Defendant cannot with impunity ignore an actual service of process because of an alleged defect in form therein but must submit objections to the court from which the process issued. If the service of summons is merely defective and as such is subject to attack, it is valid until attacked and confers jurisdiction on the person served.

The text writers all seem to be of the opinion, and this is substantiated by the case law cited in these texts, that:

Formal defects and irregularities in process or the service thereof must be taken advantage of at the first opportunity and before any further step in the cause is taken, otherwise they will be held to have been waived.
See 62 Am. Jur. Process Section 162.

In the instant case, the defendant chose to ignore service of process. There was an affirmative duty on its part to contest the same and upon its failure to do so the Court proceeded properly to award the default judgment to plaintiffs. We hold with the general rule that any question of service of process must be properly raised. The party cannot sit mute.

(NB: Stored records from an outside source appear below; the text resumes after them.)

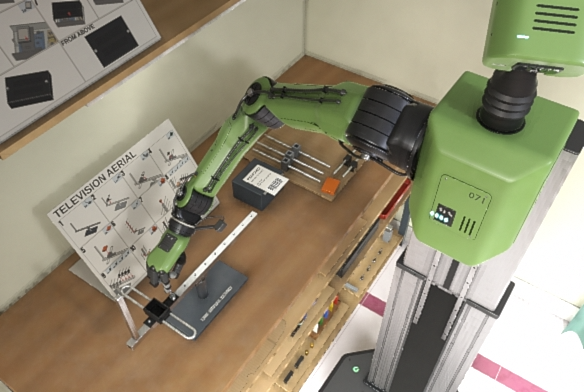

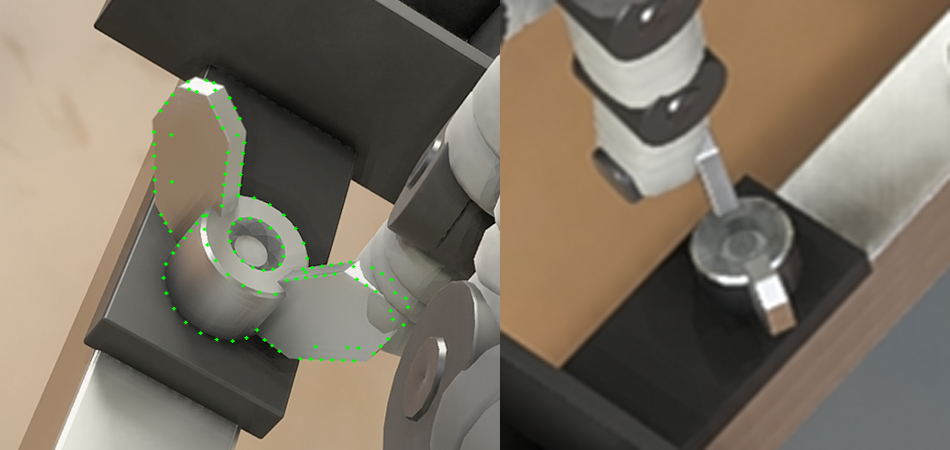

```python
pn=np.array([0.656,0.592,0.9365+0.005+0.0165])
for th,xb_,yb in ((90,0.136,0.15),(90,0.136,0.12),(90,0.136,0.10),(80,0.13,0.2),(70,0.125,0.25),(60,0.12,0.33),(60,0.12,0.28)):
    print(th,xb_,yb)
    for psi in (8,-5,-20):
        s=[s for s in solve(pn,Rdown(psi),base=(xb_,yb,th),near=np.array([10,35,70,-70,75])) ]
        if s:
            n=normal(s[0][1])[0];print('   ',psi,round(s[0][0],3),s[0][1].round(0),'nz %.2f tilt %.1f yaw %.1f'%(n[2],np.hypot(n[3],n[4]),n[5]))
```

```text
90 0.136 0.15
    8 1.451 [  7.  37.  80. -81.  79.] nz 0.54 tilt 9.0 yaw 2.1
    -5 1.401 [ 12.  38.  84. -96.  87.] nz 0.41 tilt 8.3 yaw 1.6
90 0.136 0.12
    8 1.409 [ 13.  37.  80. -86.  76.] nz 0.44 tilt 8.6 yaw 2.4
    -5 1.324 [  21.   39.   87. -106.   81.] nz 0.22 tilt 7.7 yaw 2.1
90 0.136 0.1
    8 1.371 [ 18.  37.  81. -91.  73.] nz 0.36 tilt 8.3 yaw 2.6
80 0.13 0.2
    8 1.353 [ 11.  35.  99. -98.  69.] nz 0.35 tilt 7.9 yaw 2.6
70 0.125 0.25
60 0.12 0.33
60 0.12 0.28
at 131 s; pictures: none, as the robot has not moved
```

[3] As a second issue the defendant asserts that the trial court incorrectly failed to set aside the default judgments and that the motion to set aside said judgments provided that the defendants had a "meritorious defense" to the action. However, defendants failed to state with particularity just what the meritorious defense in fact was. The cases are in general agreement that a mere statement a meritorious defense is available is not sufficient and the movant must state what that defense is. See Osborne v. Osborne, 372 P.2d 538, Wash. 2d 163, which holds:

One seeking the vacation of a default judgment must allege and prove facts that constitute a prima facie defense to the action.

See also Fisher v. Bunker Hill Company, 528 P.2d 903, 96 Ida. 341, and Bonfilio v. Ganger, 140 P.2d 861, 60 Cal. App. 2d 405. The Federal Court Rules have provided for relief from a judgment or order where there is mistake, inadvertence, excusable neglect, newly discovered evidence, fraud, etc., and is to be found under Rule 60 (b) of the Federal Rules of Civil Procedure. However, the Federal Courts again have adopted the rule that there must be a showing of a valid defense and will not set aside the judgment until they determine that the moving party in fact does have a meritorious defense.

Motion to set aside judgment will not be considered until court has determined that movant has meritorious defense. United States v. Williams (1952, D.C. Ark.), 109 F. Supp. 456.

The matter has been summed up in 5 C.J.S. Appeal and Error Section 1467, which holds:

The review on appeal from an order setting aside or refusing to set aside a default judgment is limited to a determination of the correctness of or incorrectness of the decision (and) it may invoke only the question of whether a meritorious defense was prima facie shown in support of the motion to vacate.

Defendant failed to allege in its motion just what its meritorious defense was and the motion therefore is not sufficient to meet the prerequisites as above stated.

Therefore the default judgments are AFFIRMED and these matters are remanded to the Trial Division for a determination of damages.